NDAs may also specify what the signatory may do with the confidential information. It may state that the signatory may only use the information as part of her work with the counterparty or pursuant to another contract. It may also require the signatory to take care in keeping it secret, such as by keeping documents reflecting the information on a password-protected device or under lock and key.

The NDA may also contain a “No Warranties” provision, stating that the party sharing the confidential information does not make any promises that the information it discloses is true. A clause like this is meant to prevent lawsuits by the signatory, alleging that it was misled by something it learned in confidence.

The NDA may also contain a clause that states that both sides agree that, in the event one party believes the other is about to disclose confidential information, that the other party can ask a court for an order to prohibit the disclosure. Getting a court order is a complicated process, and a clause like this one may make it easier for the party to do so. Litigation over these clauses often arises when an employee of one company starts working for a competitor and the first company sues to make sure the employee does not share secrets about it (like customer details) with the new company.

Sometimes an NDA is not a stand-alone contract, but just one clause in a larger contract, like a settlement agreement. These provisions may be shorter than a stand-alone NDA, but the effect and the procedure to enforce them is often similar.

Enforcement of an NDA

Parties enforce NDAs like they enforce other contracts. They may first send a demand letter, reminding the other party of their obligation to keep quiet. And they may go to court, seeking money they lost because of the disclosure. This involves the same procedure in any other contract lawsuit: filing a complaint, engaging in motion practice, taking discovery, and possibly even a trial. They may also make a motion to obtain a court order, directing the party not to make any further disclosures. All of this is expensive.
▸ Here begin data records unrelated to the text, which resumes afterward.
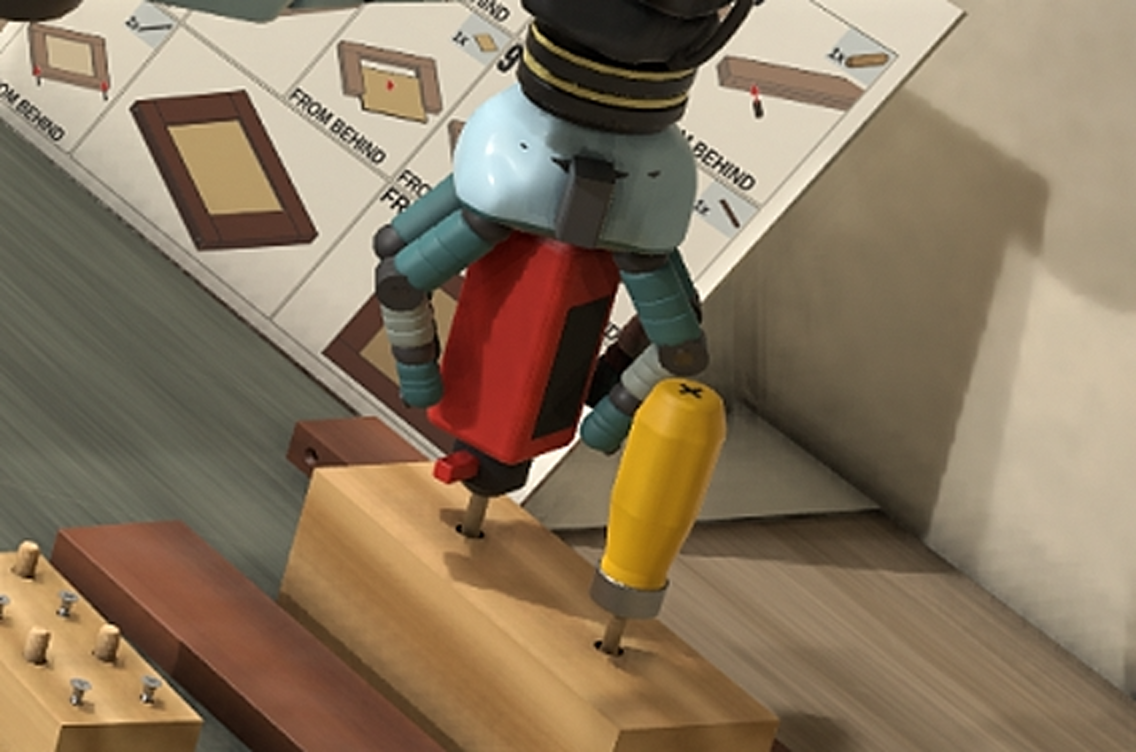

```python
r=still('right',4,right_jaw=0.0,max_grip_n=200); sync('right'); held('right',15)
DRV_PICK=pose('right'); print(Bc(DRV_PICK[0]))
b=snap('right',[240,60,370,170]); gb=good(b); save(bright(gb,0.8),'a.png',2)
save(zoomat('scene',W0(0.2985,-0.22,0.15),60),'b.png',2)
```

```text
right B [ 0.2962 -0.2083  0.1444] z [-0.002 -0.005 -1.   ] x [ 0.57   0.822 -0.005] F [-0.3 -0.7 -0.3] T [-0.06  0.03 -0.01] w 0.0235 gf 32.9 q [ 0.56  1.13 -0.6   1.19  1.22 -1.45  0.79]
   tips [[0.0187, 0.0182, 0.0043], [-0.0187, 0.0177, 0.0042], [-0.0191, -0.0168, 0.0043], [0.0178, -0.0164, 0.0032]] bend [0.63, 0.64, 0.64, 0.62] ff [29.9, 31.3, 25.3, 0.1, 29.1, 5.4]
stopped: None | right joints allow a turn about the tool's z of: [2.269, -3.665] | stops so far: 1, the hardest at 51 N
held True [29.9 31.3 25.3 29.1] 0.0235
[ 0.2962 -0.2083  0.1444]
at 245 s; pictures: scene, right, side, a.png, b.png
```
One challenge in enforcing an NDA is that the primary remedy that a party can obtain is the money they lost because of the disclosure. And so if a party violates an NDA, but the disclosure does not cause the other party to lose any money, that party may have a difficult time obtaining any money in a lawsuit or it may not be worth it to them to spend the time and money to sue with the knowledge that there may not be a substantial recovery if they succeed. Additionally, even if there are heavy losses arising from a disclosure, the person who signed the NDA may not have the money to reimburse those losses. Many people who sign NDAs don’t have a lot of money, and in those situations, the NDA may not be very effective since a judgment against the signatory may not lead to the collection of enough assets to reimburse the plaintiff’s losses.

Some NDAs are not just contracts, but court orders themselves. In commercial litigation, it is common for a court to enter a “protective order,” which directs the parties to keep certain information that they obtain in the litigation confidential and to follow certain procedures to keep it from the public. Violations of these orders are not just breaches of a contract, but violations of a court order that the court may punish directly.

Whistleblower Protections

People enter into an NDA because they would rather have something of value (like money or the end of a lawsuit or a business opportunity) than the ability to disclose certain information. But society as a whole may be better off if the person could speak up. And the person signing the NDA may also need to speak up if they are required to testify under oath or speaking truthfully to the government.

To address this concern, many jurisdictions have rules that negate the effect of an NDA in certain circumstances. For example, in New York, General Obligations Law 5-336 does not let a plaintiff enforce an NDA when a signatory testifies under oath or speaks with the police. And in California, Senate Bill 331 prohibits NDAs from covering certain facts related to harassment and discrimination claims. To ensure that a court will not enforce an NDA as overbroad, many parties will write in these exceptions into the NDA itself to make it more likely the court will enforce the NDA in the specific circumstances where it is permitted.